Skip to: Description  ·  Claims  · Patent History  ·  Patent History
Description
FIELD

The present invention relates generally to integrated circuits, and more specifically to packages for integrated circuits.

BACKGROUND

Surface mount technology packages join a top package to a bottom package. Warpage can occur in either the top package or the bottom package resulting in connection failure between individual packages in the surface mount package assembly.

BRIEF DESCRIPTION OF THE DRAWINGS

FIG. 1 shows a side view of an integrated circuit and a package;

FIG. 2 shows a side view of a package in a fabrication stage;

FIG. 3 shows a side view of a package in a fabrication stage;

FIG. 4 shows an alternate side view of a package in a fabrication stage;

FIG. 5 shows a side view of a package in a fabrication stage;

FIG. 6 shows a flow chart of a fabrication method; and

FIGS. 7 and 8 show diagrams of electronic systems in accordance with various embodiments of the present invention.

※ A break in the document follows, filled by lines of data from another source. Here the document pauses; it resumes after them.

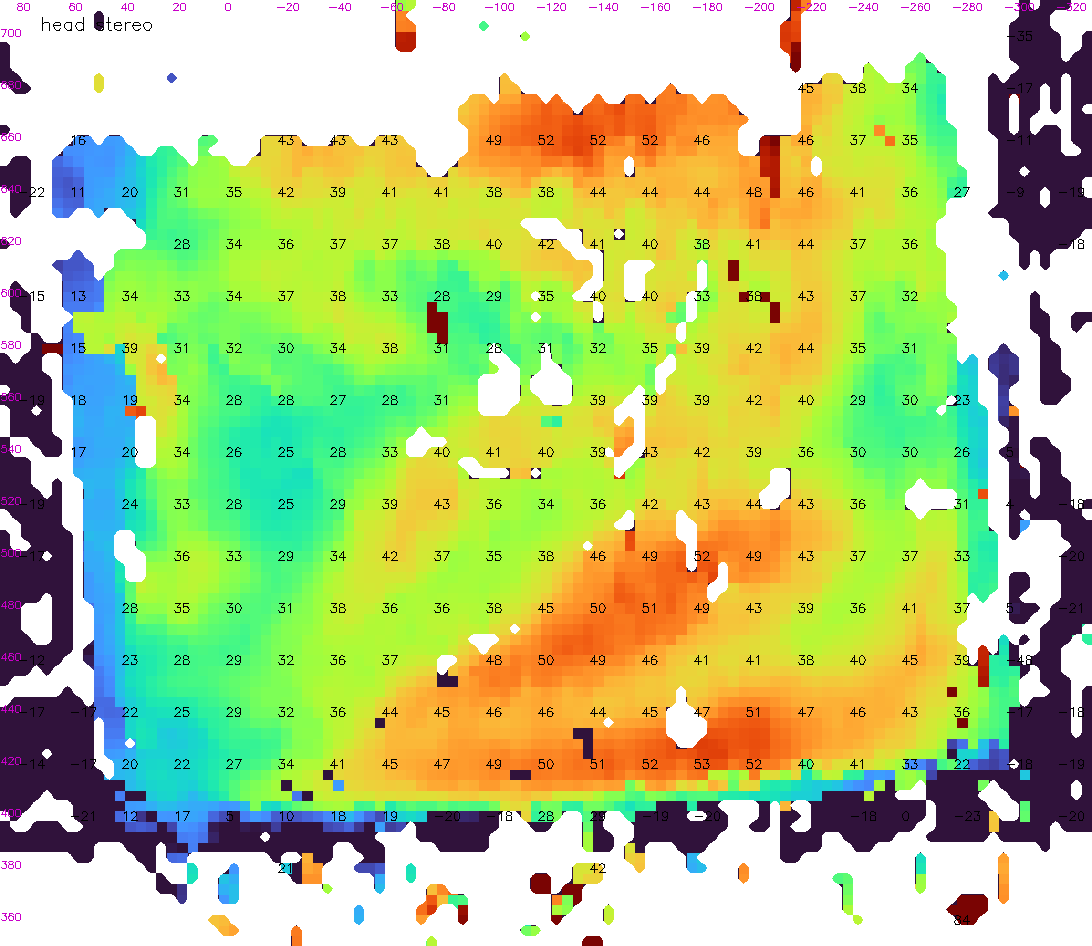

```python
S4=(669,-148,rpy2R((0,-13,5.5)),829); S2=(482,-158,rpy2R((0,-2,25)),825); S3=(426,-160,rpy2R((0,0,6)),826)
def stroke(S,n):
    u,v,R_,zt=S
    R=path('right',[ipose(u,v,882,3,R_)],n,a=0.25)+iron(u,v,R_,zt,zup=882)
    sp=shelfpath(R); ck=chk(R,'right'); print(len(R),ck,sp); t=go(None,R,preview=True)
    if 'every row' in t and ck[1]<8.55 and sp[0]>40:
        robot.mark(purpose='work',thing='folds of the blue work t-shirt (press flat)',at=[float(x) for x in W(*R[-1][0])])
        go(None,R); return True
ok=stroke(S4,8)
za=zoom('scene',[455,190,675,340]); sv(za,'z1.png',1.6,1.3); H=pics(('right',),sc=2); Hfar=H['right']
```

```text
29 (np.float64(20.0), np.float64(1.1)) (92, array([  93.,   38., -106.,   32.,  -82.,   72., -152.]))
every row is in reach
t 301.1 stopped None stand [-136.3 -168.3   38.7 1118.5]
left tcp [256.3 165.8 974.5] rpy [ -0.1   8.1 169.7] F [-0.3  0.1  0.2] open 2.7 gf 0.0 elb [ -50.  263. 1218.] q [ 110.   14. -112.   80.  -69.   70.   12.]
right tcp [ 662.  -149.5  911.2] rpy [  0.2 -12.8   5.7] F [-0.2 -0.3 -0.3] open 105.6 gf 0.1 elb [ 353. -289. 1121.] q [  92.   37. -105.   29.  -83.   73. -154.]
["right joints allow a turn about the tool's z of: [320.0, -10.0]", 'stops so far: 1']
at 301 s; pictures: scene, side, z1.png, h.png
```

DESCRIPTION OF EMBODIMENTS

In the following detailed description, reference is made to the accompanying drawings that show, by way of illustration, specific embodiments in which the invention may be practiced. These embodiments are described in sufficient detail to enable those skilled in the art to practice the invention. It is to be understood that the various embodiments of the invention, although different, are not necessarily mutually exclusive. For example, a particular feature, structure, or characteristic described herein in connection with one embodiment may be implemented within other embodiments without departing from the spirit and scope of the invention. In addition, it is to be understood that the location or arrangement of individual elements within each disclosed embodiment may be modified without departing from the spirit and scope of the invention. The following detailed description is, therefore, not to be taken in a limiting sense, and the scope of the present invention is defined only by the appended claims, appropriately interpreted, along with the full range of equivalents to which the claims are entitled. In the drawings, like numerals refer to the same or similar functionality throughout the several views.

FIG. 1 shows a side view of a package on package assembly 100 including an integrated circuit first package 110 and an integrated circuit second package 120 electrically and mechanically joined together to provide additional electronic functionality in a single assembly of a multi-chip module than either package 110 or 120 can provide on its own. In some embodiments, the first package 110 may include memory devices or dice, such as random access memory, nonvolatile memory, flash memory, NOR-type memory, dynamic memory, or other memory types. The second package 120 may include logic circuits to control the first package and/or additional memory devices.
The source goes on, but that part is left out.